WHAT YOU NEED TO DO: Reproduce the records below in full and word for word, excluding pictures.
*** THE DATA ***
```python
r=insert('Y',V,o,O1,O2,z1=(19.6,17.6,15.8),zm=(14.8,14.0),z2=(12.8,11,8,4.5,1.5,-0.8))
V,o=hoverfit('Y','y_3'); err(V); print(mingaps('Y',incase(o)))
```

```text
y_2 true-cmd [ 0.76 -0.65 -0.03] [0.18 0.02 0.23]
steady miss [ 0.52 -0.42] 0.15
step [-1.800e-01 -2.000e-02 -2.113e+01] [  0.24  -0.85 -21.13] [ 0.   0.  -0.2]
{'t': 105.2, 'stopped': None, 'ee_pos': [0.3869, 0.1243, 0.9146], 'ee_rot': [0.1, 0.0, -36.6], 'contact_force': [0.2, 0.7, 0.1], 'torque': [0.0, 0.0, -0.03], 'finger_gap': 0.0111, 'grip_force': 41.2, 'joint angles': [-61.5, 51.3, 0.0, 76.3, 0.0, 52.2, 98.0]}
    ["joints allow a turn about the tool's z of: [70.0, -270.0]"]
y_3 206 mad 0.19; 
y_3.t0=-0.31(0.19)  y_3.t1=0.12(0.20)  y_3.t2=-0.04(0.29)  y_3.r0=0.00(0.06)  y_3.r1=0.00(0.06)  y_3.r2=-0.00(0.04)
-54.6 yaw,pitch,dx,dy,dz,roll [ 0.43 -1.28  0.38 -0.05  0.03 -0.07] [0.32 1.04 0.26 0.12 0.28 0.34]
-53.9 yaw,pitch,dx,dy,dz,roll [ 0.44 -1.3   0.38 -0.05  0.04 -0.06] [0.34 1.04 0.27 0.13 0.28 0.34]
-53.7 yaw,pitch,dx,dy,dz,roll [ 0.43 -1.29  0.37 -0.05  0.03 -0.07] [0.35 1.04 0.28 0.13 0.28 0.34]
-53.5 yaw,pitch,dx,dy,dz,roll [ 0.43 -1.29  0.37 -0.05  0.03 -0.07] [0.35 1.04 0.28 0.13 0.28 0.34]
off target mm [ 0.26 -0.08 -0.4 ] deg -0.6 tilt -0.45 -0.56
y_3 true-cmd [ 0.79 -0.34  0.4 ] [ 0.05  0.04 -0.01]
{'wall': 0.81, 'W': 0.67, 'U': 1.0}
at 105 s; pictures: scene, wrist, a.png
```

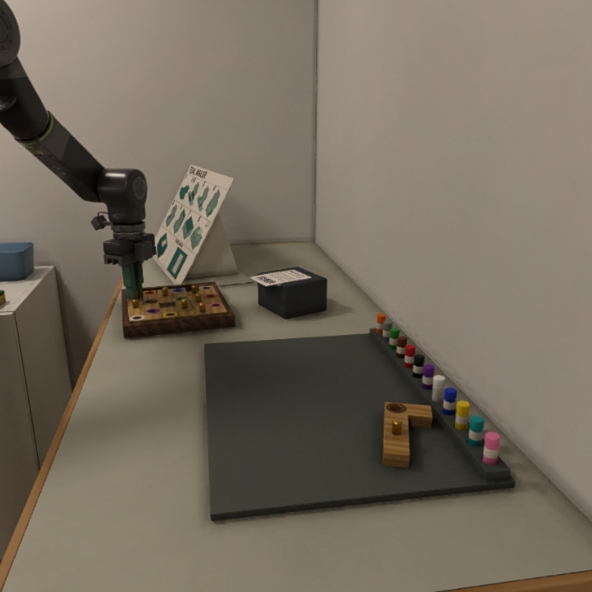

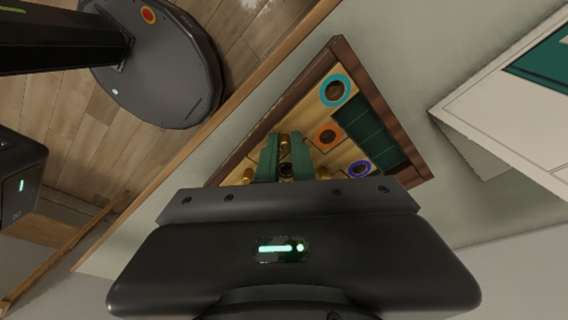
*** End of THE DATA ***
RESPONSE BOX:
```python
r=insert('Y',V,o,O1,O2,z1=(19.6,17.6,15.8),zm=(14.8,14.0),z2=(12.8,11,8,4.5,1.5,-0.8))
V,o=hoverfit('Y','y_3'); err(V); print(mingaps('Y',incase(o)))
```

```text
y_2 true-cmd [ 0.76 -0.65 -0.03] [0.18 0.02 0.23]
steady miss [ 0.52 -0.42] 0.15
step [-1.800e-01 -2.000e-02 -2.113e+01] [  0.24  -0.85 -21.13] [ 0.   0.  -0.2]
{'t': 105.2, 'stopped': None, 'ee_pos': [0.3869, 0.1243, 0.9146], 'ee_rot': [0.1, 0.0, -36.6], 'contact_force': [0.2, 0.7, 0.1], 'torque': [0.0, 0.0, -0.03], 'finger_gap': 0.0111, 'grip_force': 41.2, 'joint angles': [-61.5, 51.3, 0.0, 76.3, 0.0, 52.2, 98.0]}
    ["joints allow a turn about the tool's z of: [70.0, -270.0]"]
y_3 206 mad 0.19; 
y_3.t0=-0.31(0.19)  y_3.t1=0.12(0.20)  y_3.t2=-0.04(0.29)  y_3.r0=0.00(0.06)  y_3.r1=0.00(0.06)  y_3.r2=-0.00(0.04)
-54.6 yaw,pitch,dx,dy,dz,roll [ 0.43 -1.28  0.38 -0.05  0.03 -0.07] [0.32 1.04 0.26 0.12 0.28 0.34]
-53.9 yaw,pitch,dx,dy,dz,roll [ 0.44 -1.3   0.38 -0.05  0.04 -0.06] [0.34 1.04 0.27 0.13 0.28 0.34]
-53.7 yaw,pitch,dx,dy,dz,roll [ 0.43 -1.29  0.37 -0.05  0.03 -0.07] [0.35 1.04 0.28 0.13 0.28 0.34]
-53.5 yaw,pitch,dx,dy,dz,roll [ 0.43 -1.29  0.37 -0.05  0.03 -0.07] [0.35 1.04 0.28 0.13 0.28 0.34]
off target mm [ 0.26 -0.08 -0.4 ] deg -0.6 tilt -0.45 -0.56
y_3 true-cmd [ 0.79 -0.34  0.4 ] [ 0.05  0.04 -0.01]
{'wall': 0.81, 'W': 0.67, 'U': 1.0}
at 105 s; pictures: scene, wrist, a.png
```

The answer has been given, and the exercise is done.